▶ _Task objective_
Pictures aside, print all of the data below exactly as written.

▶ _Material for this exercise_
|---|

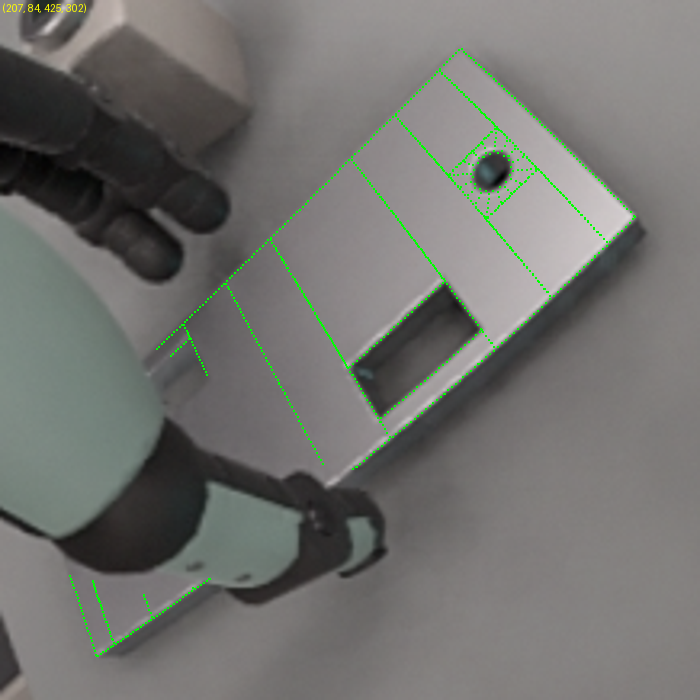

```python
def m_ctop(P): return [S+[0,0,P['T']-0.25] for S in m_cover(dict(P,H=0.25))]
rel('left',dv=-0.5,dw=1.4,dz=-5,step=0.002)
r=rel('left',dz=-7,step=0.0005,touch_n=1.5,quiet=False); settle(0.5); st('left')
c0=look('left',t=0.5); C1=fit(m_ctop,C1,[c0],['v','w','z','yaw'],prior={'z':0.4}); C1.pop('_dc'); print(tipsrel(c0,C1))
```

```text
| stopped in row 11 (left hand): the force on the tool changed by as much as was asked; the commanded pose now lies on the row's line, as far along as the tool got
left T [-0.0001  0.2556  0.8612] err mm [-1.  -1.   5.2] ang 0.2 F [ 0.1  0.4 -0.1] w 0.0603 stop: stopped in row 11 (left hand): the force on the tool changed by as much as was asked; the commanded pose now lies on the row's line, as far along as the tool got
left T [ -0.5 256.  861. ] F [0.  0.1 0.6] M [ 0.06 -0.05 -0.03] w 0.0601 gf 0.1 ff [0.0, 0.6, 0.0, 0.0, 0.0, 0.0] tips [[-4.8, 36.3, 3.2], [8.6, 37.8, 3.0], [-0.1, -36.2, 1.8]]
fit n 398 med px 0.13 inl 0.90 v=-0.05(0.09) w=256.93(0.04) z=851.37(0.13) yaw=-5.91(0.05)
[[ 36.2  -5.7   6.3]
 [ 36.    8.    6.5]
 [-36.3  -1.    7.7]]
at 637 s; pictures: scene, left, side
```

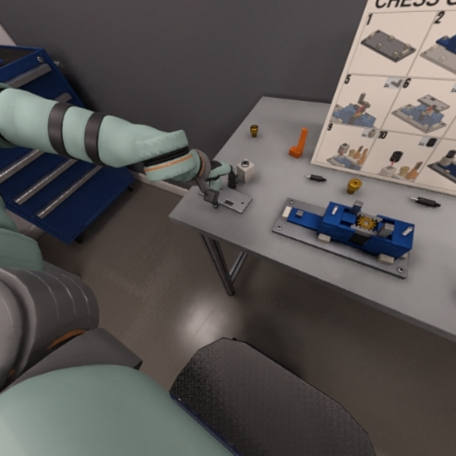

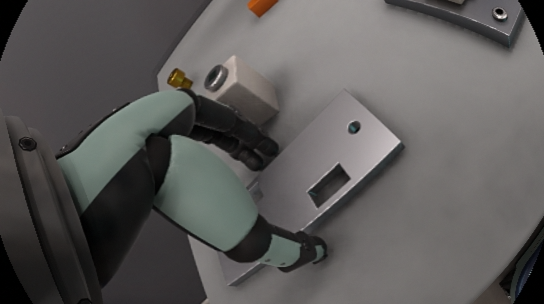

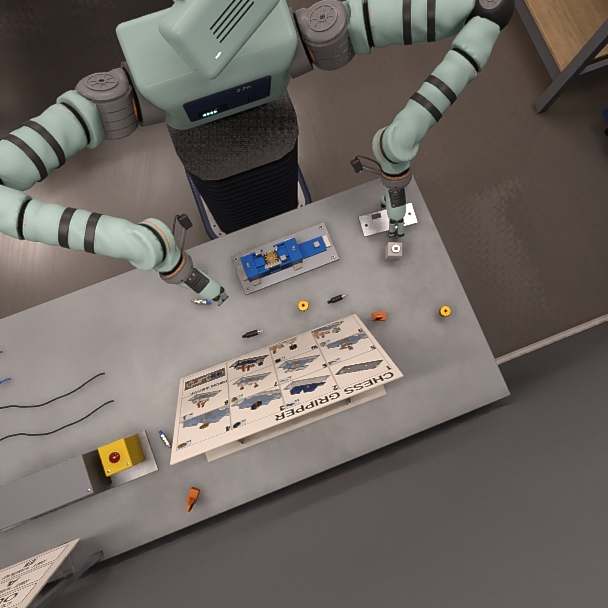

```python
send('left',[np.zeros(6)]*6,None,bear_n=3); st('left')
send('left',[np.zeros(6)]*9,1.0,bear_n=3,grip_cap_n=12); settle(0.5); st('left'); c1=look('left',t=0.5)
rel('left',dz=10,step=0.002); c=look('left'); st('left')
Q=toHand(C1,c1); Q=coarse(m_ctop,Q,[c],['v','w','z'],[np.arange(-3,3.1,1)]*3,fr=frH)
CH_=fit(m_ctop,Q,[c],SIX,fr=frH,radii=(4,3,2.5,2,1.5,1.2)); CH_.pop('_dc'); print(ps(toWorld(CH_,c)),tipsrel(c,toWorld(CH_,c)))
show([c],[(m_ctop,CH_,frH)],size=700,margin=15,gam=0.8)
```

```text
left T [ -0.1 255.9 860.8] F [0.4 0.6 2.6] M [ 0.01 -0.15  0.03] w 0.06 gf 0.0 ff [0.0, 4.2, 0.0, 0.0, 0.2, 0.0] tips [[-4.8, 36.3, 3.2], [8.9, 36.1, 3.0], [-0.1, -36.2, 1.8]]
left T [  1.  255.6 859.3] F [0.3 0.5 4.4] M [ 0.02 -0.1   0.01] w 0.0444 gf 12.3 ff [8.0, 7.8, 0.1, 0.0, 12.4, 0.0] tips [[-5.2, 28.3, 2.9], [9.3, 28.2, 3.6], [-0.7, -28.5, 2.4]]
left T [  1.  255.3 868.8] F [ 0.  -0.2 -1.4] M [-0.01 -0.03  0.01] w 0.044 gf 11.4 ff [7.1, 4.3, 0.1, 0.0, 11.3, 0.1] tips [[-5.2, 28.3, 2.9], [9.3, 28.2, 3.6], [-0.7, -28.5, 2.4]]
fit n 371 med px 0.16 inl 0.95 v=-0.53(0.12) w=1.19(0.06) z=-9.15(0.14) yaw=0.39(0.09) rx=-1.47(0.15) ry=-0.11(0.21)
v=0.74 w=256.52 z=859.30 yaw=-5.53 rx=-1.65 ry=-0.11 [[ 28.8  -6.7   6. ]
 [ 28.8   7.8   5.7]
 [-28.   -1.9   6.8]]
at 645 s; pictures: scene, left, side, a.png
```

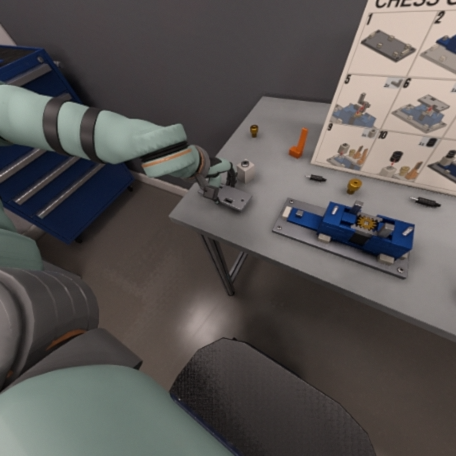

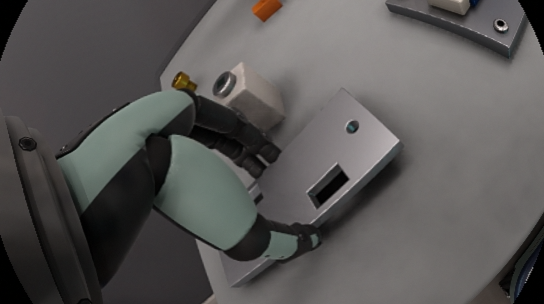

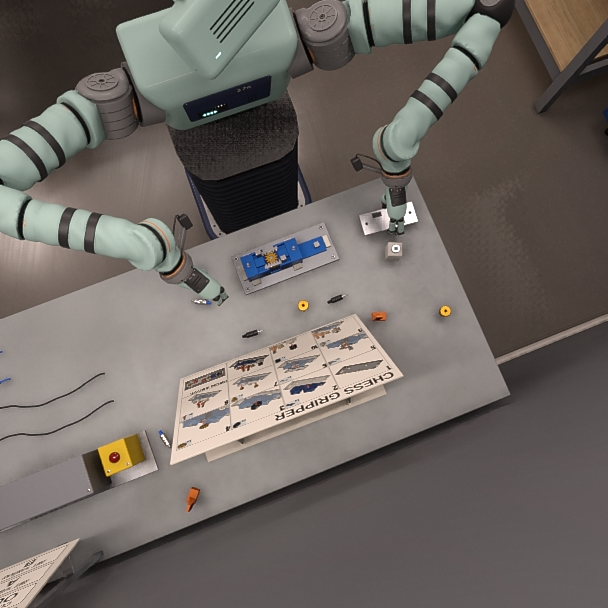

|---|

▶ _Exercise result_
```python
def m_ctop(P): return [S+[0,0,P['T']-0.25] for S in m_cover(dict(P,H=0.25))]
rel('left',dv=-0.5,dw=1.4,dz=-5,step=0.002)
r=rel('left',dz=-7,step=0.0005,touch_n=1.5,quiet=False); settle(0.5); st('left')
c0=look('left',t=0.5); C1=fit(m_ctop,C1,[c0],['v','w','z','yaw'],prior={'z':0.4}); C1.pop('_dc'); print(tipsrel(c0,C1))
```

```text
| stopped in row 11 (left hand): the force on the tool changed by as much as was asked; the commanded pose now lies on the row's line, as far along as the tool got
left T [-0.0001  0.2556  0.8612] err mm [-1.  -1.   5.2] ang 0.2 F [ 0.1  0.4 -0.1] w 0.0603 stop: stopped in row 11 (left hand): the force on the tool changed by as much as was asked; the commanded pose now lies on the row's line, as far along as the tool got
left T [ -0.5 256.  861. ] F [0.  0.1 0.6] M [ 0.06 -0.05 -0.03] w 0.0601 gf 0.1 ff [0.0, 0.6, 0.0, 0.0, 0.0, 0.0] tips [[-4.8, 36.3, 3.2], [8.6, 37.8, 3.0], [-0.1, -36.2, 1.8]]
fit n 398 med px 0.13 inl 0.90 v=-0.05(0.09) w=256.93(0.04) z=851.37(0.13) yaw=-5.91(0.05)
[[ 36.2  -5.7   6.3]
 [ 36.    8.    6.5]
 [-36.3  -1.    7.7]]
at 637 s; pictures: scene, left, side
```




```python
send('left',[np.zeros(6)]*6,None,bear_n=3); st('left')
send('left',[np.zeros(6)]*9,1.0,bear_n=3,grip_cap_n=12); settle(0.5); st('left'); c1=look('left',t=0.5)
rel('left',dz=10,step=0.002); c=look('left'); st('left')
Q=toHand(C1,c1); Q=coarse(m_ctop,Q,[c],['v','w','z'],[np.arange(-3,3.1,1)]*3,fr=frH)
CH_=fit(m_ctop,Q,[c],SIX,fr=frH,radii=(4,3,2.5,2,1.5,1.2)); CH_.pop('_dc'); print(ps(toWorld(CH_,c)),tipsrel(c,toWorld(CH_,c)))
show([c],[(m_ctop,CH_,frH)],size=700,margin=15,gam=0.8)
```

```text
left T [ -0.1 255.9 860.8] F [0.4 0.6 2.6] M [ 0.01 -0.15  0.03] w 0.06 gf 0.0 ff [0.0, 4.2, 0.0, 0.0, 0.2, 0.0] tips [[-4.8, 36.3, 3.2], [8.9, 36.1, 3.0], [-0.1, -36.2, 1.8]]
left T [  1.  255.6 859.3] F [0.3 0.5 4.4] M [ 0.02 -0.1   0.01] w 0.0444 gf 12.3 ff [8.0, 7.8, 0.1, 0.0, 12.4, 0.0] tips [[-5.2, 28.3, 2.9], [9.3, 28.2, 3.6], [-0.7, -28.5, 2.4]]
left T [  1.  255.3 868.8] F [ 0.  -0.2 -1.4] M [-0.01 -0.03  0.01] w 0.044 gf 11.4 ff [7.1, 4.3, 0.1, 0.0, 11.3, 0.1] tips [[-5.2, 28.3, 2.9], [9.3, 28.2, 3.6], [-0.7, -28.5, 2.4]]
fit n 371 med px 0.16 inl 0.95 v=-0.53(0.12) w=1.19(0.06) z=-9.15(0.14) yaw=0.39(0.09) rx=-1.47(0.15) ry=-0.11(0.21)
v=0.74 w=256.52 z=859.30 yaw=-5.53 rx=-1.65 ry=-0.11 [[ 28.8  -6.7   6. ]
 [ 28.8   7.8   5.7]
 [-28.   -1.9   6.8]]
at 645 s; pictures: scene, left, side, a.png
```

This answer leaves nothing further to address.